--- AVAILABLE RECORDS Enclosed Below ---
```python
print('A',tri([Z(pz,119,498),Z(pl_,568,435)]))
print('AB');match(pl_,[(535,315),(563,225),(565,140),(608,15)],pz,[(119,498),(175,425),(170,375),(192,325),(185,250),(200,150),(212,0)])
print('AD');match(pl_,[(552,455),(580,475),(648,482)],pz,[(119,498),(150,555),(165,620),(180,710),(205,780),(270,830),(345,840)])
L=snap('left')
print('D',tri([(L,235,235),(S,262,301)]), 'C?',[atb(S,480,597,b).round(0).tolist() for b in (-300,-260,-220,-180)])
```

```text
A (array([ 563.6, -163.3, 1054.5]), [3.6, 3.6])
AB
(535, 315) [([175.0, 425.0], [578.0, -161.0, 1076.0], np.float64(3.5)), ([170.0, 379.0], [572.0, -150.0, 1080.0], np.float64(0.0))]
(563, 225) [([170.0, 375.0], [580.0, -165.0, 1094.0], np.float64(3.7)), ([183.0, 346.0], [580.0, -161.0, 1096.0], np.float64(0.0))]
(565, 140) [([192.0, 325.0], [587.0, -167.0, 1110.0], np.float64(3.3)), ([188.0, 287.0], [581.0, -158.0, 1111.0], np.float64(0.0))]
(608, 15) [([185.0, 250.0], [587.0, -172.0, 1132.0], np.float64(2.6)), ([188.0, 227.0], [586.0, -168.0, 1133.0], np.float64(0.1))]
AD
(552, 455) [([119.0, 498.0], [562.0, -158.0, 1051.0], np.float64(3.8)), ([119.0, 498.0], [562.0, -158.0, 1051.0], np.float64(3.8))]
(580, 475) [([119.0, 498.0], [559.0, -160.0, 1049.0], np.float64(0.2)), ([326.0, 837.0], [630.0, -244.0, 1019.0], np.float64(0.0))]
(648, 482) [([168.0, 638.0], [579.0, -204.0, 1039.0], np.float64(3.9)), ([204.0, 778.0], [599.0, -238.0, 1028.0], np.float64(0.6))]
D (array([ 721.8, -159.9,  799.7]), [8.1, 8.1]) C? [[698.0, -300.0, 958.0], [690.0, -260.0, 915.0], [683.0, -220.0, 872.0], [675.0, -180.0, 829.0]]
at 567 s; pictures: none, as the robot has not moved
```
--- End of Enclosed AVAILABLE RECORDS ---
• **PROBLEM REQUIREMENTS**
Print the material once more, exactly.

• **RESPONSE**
```python
print('A',tri([Z(pz,119,498),Z(pl_,568,435)]))
print('AB');match(pl_,[(535,315),(563,225),(565,140),(608,15)],pz,[(119,498),(175,425),(170,375),(192,325),(185,250),(200,150),(212,0)])
print('AD');match(pl_,[(552,455),(580,475),(648,482)],pz,[(119,498),(150,555),(165,620),(180,710),(205,780),(270,830),(345,840)])
L=snap('left')
print('D',tri([(L,235,235),(S,262,301)]), 'C?',[atb(S,480,597,b).round(0).tolist() for b in (-300,-260,-220,-180)])
```

```text
A (array([ 563.6, -163.3, 1054.5]), [3.6, 3.6])
AB
(535, 315) [([175.0, 425.0], [578.0, -161.0, 1076.0], np.float64(3.5)), ([170.0, 379.0], [572.0, -150.0, 1080.0], np.float64(0.0))]
(563, 225) [([170.0, 375.0], [580.0, -165.0, 1094.0], np.float64(3.7)), ([183.0, 346.0], [580.0, -161.0, 1096.0], np.float64(0.0))]
(565, 140) [([192.0, 325.0], [587.0, -167.0, 1110.0], np.float64(3.3)), ([188.0, 287.0], [581.0, -158.0, 1111.0], np.float64(0.0))]
(608, 15) [([185.0, 250.0], [587.0, -172.0, 1132.0], np.float64(2.6)), ([188.0, 227.0], [586.0, -168.0, 1133.0], np.float64(0.1))]
AD
(552, 455) [([119.0, 498.0], [562.0, -158.0, 1051.0], np.float64(3.8)), ([119.0, 498.0], [562.0, -158.0, 1051.0], np.float64(3.8))]
(580, 475) [([119.0, 498.0], [559.0, -160.0, 1049.0], np.float64(0.2)), ([326.0, 837.0], [630.0, -244.0, 1019.0], np.float64(0.0))]
(648, 482) [([168.0, 638.0], [579.0, -204.0, 1039.0], np.float64(3.9)), ([204.0, 778.0], [599.0, -238.0, 1028.0], np.float64(0.6))]
D (array([ 721.8, -159.9,  799.7]), [8.1, 8.1]) C? [[698.0, -300.0, 958.0], [690.0, -260.0, 915.0], [683.0, -220.0, 872.0], [675.0, -180.0, 829.0]]
at 567 s; pictures: none, as the robot has not moved
```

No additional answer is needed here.